Decades ago, when Hillary was taking a law school entrance exam in a room full of mostly men, a few of those law school hopefuls told Hillary she didn’t belong — or more specifically, “There’s plenty else you can do.” But she continued on with the exam, explaining that she “couldn’t afford to get distracted” because she didn’t want to mess up the exam. So she just kept her eyes on the test, Clinton said, “hoping that the proctor would walk in the room.”
She offered this personal story up as an explanation for her perceived “aloofness.” As a young woman, Clinton explained, “I had to learn to control my emotions. And that’s a hard path to walk.” A hard path, but for many women, a familiar one. One commenter on the post’s thread received over 100,000 (this number keeps growing) likes for pointing out just that: “Women all over the world know this as fact, all too much. Be quiet, but not too quiet. Be smart, but not too smart… it goes on and on.”
The interview ended with a rather jarring comment from Clinton: She acknowledged that many people view her as “walled-off,” “cold,” and “unemotional.” But ultimately, she explained, “I can’t blame people for thinking that.”
Maybe we can’t blame anyone for the unfair, unrealistic expectations put on women in leadership roles, but we should fight to change their skewed standards.
While most women have a moment when someone tried to put them in their place, many women now have other moments where another woman pulled them out of said “place.” For me, it was the instant a female chaplain encouraged me to become a leader on religious council. It’s the Ain’t I A Woman poetry anthology staring at me in nagging encouragement from my bookshelf.
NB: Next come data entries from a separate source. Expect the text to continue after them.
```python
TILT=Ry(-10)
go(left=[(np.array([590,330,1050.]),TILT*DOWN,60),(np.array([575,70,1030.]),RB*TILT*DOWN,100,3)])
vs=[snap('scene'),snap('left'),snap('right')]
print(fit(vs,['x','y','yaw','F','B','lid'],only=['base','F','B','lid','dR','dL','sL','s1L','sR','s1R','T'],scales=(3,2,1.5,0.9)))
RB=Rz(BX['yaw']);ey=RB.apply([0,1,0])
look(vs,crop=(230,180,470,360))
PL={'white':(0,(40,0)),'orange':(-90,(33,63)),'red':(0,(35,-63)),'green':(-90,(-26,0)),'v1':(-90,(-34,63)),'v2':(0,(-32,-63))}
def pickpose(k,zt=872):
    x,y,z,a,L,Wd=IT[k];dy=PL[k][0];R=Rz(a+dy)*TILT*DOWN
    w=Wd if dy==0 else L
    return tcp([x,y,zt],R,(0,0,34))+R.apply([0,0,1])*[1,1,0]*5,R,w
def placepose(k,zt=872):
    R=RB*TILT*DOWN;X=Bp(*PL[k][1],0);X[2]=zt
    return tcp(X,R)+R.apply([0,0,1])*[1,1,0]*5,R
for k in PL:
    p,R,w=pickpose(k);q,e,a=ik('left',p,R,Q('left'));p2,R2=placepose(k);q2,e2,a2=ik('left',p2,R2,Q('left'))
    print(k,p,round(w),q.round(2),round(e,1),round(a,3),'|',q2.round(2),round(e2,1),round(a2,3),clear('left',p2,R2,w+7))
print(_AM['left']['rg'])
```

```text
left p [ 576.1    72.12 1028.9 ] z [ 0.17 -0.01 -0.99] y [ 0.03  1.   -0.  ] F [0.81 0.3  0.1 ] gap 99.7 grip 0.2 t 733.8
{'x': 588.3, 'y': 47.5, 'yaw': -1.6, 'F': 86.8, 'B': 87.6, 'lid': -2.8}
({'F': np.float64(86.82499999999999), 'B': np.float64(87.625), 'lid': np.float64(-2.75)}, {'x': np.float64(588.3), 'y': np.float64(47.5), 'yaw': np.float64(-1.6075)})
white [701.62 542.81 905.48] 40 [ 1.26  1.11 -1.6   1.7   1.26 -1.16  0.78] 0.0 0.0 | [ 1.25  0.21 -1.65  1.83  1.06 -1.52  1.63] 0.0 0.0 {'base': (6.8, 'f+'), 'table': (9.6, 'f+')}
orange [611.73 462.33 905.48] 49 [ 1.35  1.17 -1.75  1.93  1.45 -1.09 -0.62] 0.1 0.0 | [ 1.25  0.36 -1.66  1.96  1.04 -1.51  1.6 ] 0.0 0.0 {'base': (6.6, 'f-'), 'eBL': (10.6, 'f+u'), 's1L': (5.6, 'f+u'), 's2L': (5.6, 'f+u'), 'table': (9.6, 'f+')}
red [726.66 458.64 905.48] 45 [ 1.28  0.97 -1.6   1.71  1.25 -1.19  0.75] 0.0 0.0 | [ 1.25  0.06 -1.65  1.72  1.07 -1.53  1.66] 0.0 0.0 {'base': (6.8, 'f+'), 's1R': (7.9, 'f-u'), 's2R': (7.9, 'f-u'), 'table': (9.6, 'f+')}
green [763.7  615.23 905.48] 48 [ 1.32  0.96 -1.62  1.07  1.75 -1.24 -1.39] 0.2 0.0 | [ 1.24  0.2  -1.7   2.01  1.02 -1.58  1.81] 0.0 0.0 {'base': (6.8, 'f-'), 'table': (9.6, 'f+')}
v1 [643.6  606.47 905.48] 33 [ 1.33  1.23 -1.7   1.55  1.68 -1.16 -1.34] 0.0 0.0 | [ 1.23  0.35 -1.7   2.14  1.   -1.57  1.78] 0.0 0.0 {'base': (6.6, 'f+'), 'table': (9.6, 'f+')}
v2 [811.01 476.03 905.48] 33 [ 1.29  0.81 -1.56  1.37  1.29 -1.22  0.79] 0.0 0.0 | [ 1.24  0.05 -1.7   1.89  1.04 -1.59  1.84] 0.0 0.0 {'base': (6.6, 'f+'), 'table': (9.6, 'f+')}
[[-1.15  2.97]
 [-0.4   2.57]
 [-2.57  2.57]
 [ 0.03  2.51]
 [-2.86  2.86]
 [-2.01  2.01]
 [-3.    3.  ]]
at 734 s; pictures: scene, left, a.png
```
And this encouragement also takes place on a macro-level. For instance, when one woman becomes a congresswoman, a ripple effect occurs. According to the work of researcher Amelia Showalter, if you live in an average state, and you elect a female senator, the female legislative percentage of your state increases by an average 2.88 points.
We need all the points we can get. Currently, In the House of Representatives, there are 362 men and 76 women. In the Senate, there are 17 women and 83 men. But if the research continues to hold up, perhaps Sen. Elizabeth Warren’s seat will awaken the latent political ambition of a younger woman. Maybe a constituent will see a senator lead effectively and become confident enough to vote for a female mayor. And maybe a law school hopeful at an Ivy League will decide not to make an ass of himself during a very important and already stressful exam.
Of course, this progress will not be linear, and likely, it will not be pretty. Especially given the research showing that we are harder on female leaders when they make mistakes than we are on male leaders. To quote Hillary once more in her second Humans of New York interview: “Women are seen through a different lens.”
This separate lens has a damaging impact that spans decades. Even among teenagers — the population subset that’s had the least time to become thoroughly mired in patriarchy — both boys and girls report more confidence in male leadership than in female leadership. It’s hard to trust something we’ve never seen. But hey, that won’t stop a girl from trying.